Consumer inflation hit a three-decade high in the December quarter, due to both domestic and external factors.
The Consumer Price Index (CPI) rose 5.9% from the December 2020 to the December 2021 quarter, and 1.4% from the September 2021 to the December 2021 quarter, according to Statistics New Zealand.
The annual rise is well beyond the Reserve Bank's (RBNZ) 1-3% target range, meaning it will have plenty of ammunition to keep lifting interest rates. The Official Cash Rate is at 0.75% and is next due to be reviewed on February 23.
Economists are increasingly saying inflation is now embedded and not "transitory".
The December quarter CPI figures are slightly above those forecast by the RBNZ in its November Monetary Policy Statement. The central bank forecast annual inflation of 5.7% and quarterly inflation of 1.2%.
The figures are however fractionally softer than those forecast by some bank economists. Overall, their publication had a muted impact on the New Zealand dollar, which is trading at 66.5 US cents.
Price increases were widespread with 10 out of 11 main groups in the CPI basket increasing in the year.

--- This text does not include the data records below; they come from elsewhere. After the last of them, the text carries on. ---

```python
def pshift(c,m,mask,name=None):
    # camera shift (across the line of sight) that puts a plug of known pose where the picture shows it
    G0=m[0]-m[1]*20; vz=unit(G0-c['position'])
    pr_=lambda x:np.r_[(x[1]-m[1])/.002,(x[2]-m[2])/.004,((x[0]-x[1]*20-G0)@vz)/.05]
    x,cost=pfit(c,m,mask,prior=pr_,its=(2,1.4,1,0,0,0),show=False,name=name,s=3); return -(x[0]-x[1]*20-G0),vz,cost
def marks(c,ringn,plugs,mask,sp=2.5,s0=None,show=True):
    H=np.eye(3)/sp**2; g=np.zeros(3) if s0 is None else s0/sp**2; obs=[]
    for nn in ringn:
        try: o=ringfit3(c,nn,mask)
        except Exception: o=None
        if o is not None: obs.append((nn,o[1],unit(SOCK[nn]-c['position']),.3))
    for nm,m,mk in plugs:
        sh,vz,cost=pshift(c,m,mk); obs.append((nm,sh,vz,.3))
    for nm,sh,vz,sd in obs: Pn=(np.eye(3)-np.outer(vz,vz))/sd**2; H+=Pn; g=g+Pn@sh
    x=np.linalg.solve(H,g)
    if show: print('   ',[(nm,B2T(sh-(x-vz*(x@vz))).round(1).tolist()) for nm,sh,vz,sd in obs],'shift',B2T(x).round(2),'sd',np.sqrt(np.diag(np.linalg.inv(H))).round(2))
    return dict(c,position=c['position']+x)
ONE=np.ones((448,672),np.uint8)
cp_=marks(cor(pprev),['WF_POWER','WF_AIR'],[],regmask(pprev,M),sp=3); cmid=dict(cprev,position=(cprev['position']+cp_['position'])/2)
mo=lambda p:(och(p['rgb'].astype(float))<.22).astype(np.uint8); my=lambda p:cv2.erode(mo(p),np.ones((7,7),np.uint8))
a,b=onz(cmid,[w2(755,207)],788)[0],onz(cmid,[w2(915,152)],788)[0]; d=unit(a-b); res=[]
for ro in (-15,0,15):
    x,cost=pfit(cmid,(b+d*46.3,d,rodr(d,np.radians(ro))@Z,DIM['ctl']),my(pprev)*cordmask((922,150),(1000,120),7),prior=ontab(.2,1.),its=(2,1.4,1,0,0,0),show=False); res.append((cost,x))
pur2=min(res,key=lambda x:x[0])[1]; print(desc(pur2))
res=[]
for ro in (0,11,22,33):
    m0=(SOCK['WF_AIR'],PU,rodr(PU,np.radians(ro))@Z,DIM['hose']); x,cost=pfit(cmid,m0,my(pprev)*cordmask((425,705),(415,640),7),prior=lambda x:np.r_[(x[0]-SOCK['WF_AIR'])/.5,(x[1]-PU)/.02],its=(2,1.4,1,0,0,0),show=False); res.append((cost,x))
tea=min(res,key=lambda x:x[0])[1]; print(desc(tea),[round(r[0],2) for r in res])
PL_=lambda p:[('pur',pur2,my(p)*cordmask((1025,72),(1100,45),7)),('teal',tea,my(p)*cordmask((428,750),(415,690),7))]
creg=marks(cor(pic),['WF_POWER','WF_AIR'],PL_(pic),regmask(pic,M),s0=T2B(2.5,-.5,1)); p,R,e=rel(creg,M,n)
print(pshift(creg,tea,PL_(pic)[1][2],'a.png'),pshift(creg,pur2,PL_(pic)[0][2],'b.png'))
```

The main driver for annual inflation was the housing and household utilities group. The price of building new housing was up 16%, rents were up 3.8% and local authority rates and payments were up 7.1%.
Transport prices also rose 15% over the year. This was mainly influenced by higher petrol prices, up 30%, and purchase of second-hand cars, up 12%.
Food prices were another key contributor to the annual increase, up 4.1%. Vegetable prices rose 14%, and milk, cheese, and eggs were up 7%.
Housing costs also led the increase in non-tradable goods and services, up 5.3% in the year to the December 2021 quarter.
Meanwhile higher petrol and vegetable prices led the 6.9% annual increase in tradable goods and services.
Looking at the change between the September and December 2021 quarters, non-tradeable inflation was slightly higher than tradeable inflation (1.5% versus 1.3%).
ANZ economists Finn Robinson and Miles Workman said it was surprising to see how hot inflation driven by domestic factors (non-tradeable inflation) was.
They noted pricing pressures are coming from all angles - supply chain disruptions, higher labour costs, disruptions due to Covid-19 restrictions, high demand domestically.
"These are troubling numbers for a central bank that has only just embarked on its hiking cycle - even if the RBNZ has been quicker than many international peers to recognise the change in the wind and raise rates," Robinson and Workman said.
"There’s more work to do in order to bring the surging domestic inflation impulse under control - and that will weigh on an economy that’s already struggling to grow in the face of ongoing COVID disruption."
Similarly, ASB economist Mark Smith said, "Our view has long been that high inflation in New Zealand is not transitory. Capacity bottlenecks, supply constraints and resilient demand conditions are expected to keep inflation elevated.
"We expect annual CPI inflation to peak above 6% in early 2022 and to remain above 3% until later in 2023. Given the extraordinarily tight labour market, wage inflation looks set to accelerate in 2022 and this in turn will put upward pressure on future CPI inflation rates.
"Persistently high inflation and an extraordinary tight labour market backdrop and outlook warrants a faster pace of OCR hikes and a higher OCR endpoint. High and persistent inflation rates in many of our trading partners mean that the RBNZ will not be the only central bank hiking rates this year.
"For now, we expect a measured pace of 25bp hikes and a 2% OCR peak in late 2022, but events can change quickly."
Craig Renney, economist for the Council of Trade Unions, which is calling for a minimum wage increase, shared a different view.
"Workers wages are not driving the current inflation changes," he said.
"The latest data from on wages from Stats NZ shows that 42% of New Zealand workers did not get a pay rise at all last year. More than 80% of workers are getting pay rises less than inflation. Overall, the Labour Cost Index shows that wages increased 2.4% last year.
"Whilst some economists may be worrying about a wage/price spiral, we have yet to see increased costs feed their way through to increased wages."